The key is to realize that the number of ways to tile a board of length n depends on how we fill the last few columns, and that we can relate the solution for n to solutions for smaller values of n.

Solution Approach

We use dynamic programming to solve this problem efficiently. Let dp[n] represent the number of ways to tile a 2 x n board.

• Base Cases:
  • dp[0] = 1: An empty board has one way to be tiled (do nothing).
  • dp[1] = 1: Only one vertical domino fits.
  • dp[2] = 2: Two vertical dominoes or two horizontal dominoes.
• Recurrence Relation:

  For n >= 3, to fill the last column(s), we have these options:

  1. Place a vertical domino in the last column:
     This leaves a 2 x (n-1) board, so dp[n-1] ways.
  2. Place two horizontal dominoes in the last two columns:
     This leaves a 2 x (n-2) board, so dp[n-2] ways.
  3. Place a tromino covering the last two columns and one cell from the third-to-last column (two possible orientations):
     Each orientation leaves a 2 x (n-3) board, so 2 * dp[n-3] ways.

  Therefore, the recurrence is:

  dp[n] = dp[n-1] + dp[n-2] + 2 * dp[n-3]

• Implementation:
  • Use a DP array to store values up to n.
  • Iterate from 3 to n, applying the recurrence and taking results modulo 10⁹+7.

Example Walkthrough

Let's walk through the solution for n = 4:

• Base cases:
  • dp[0] = 1
  • dp[1] = 1
  • dp[2] = 2
• Compute dp[3]:
  • dp[3] = dp[2] + dp[1] + 2 * dp[0] = 2 + 1 + 2*1 = 5
• Compute dp[4]:
  • dp[4] = dp[3] + dp[2] + 2 * dp[1] = 5 + 2 + 2*1 = 9

So, for n=4, there are 9 ways to tile the board.

At each step, we use previously computed values, making the process efficient and avoiding redundant calculations.

Time and Space Complexity

• Brute-force:
  • Without DP, trying all tile placements recursively leads to exponential time: O(3^n).
• Dynamic Programming:
  • We fill an array of size n+1 in a single loop.
  • Each step is O(1), so total time is O(n).
  • Space complexity is O(n) for the DP array (can be reduced to O(1) if only the last three values are kept).

Summary

The Domino and Tromino Tiling problem is elegantly solved using dynamic programming by recognizing the recurrence relation that ties together solutions to smaller subproblems.

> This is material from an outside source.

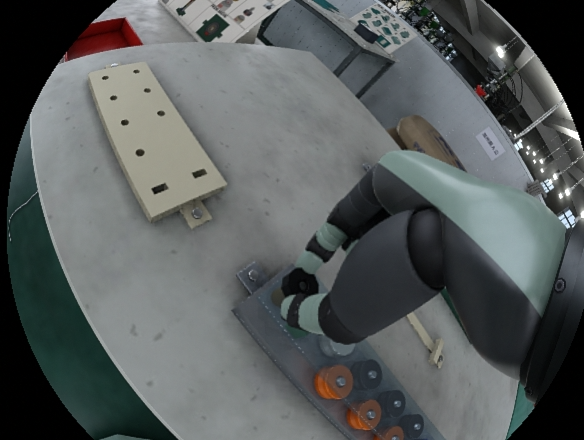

By building up the answer for larger boards from the answers to smaller boards, we achieve an efficient solution with linear time and space complexity. The key insight is understanding how each type of tile can be placed and how that affects the remaining board, allowing us to avoid redundant work and arrive at the answer efficiently.

Code Implementation

MOD = 10**9 + 7

def numTilings(n):
    if n == 0: return 1
    if n == 1: return 1
    if n == 2: return 2
    dp = [0] * (n + 1)
    dp[0], dp[1], dp[2] = 1, 1, 2
    for i in range(3, n + 1):
        dp[i] = (dp[i-1] + dp[i-2] + 2 * dp[i-3]) % MOD
    return dp[n]
      

class Solution {
public:
    int numTilings(int n) {
        const int MOD = 1e9+7;
        if (n == 0) return 1;
        if (n == 1) return 1;
        if (n == 2) return 2;
        vector<long long> dp(n+1, 0);
        dp[0] = 1; dp[1] = 1; dp[2] = 2;
        for (int i = 3; i <= n; ++i) {
            dp[i] = (dp[i-1] + dp[i-2] + 2 * dp[i-3]) % MOD;
        }
        return (int)dp[n];
    }
};
      

class Solution {
    public int numTilings(int n) {
        final int MOD = 1000000007;
        if (n == 0) return 1;
        if (n == 1) return 1;
        if (n == 2) return 2;
        long[] dp = new long[n+1];
        dp[0] = 1; dp[1] = 1; dp[2] = 2;
        for (int i = 3; i <= n; i++) {
            dp[i] = (dp[i-1] + dp[i-2] + 2 * dp[i-3]) % MOD;
        }
        return (int)dp[n];
    }
}
      

var numTilings = function(n) {
    const MOD = 1e9 + 7;
    if (n === 0) return 1;
    if (n === 1) return 1;
    if (n === 2) return 2;
    let dp = new Array(n+1).fill(0);
    dp[0] = 1; dp[1] = 1; dp[2] = 2;
    for (let i = 3; i <= n; i++) {
        dp[i] = (dp[i-1] + dp[i-2] + 2 * dp[i-3]) % MOD;
    }
    return dp[n];
};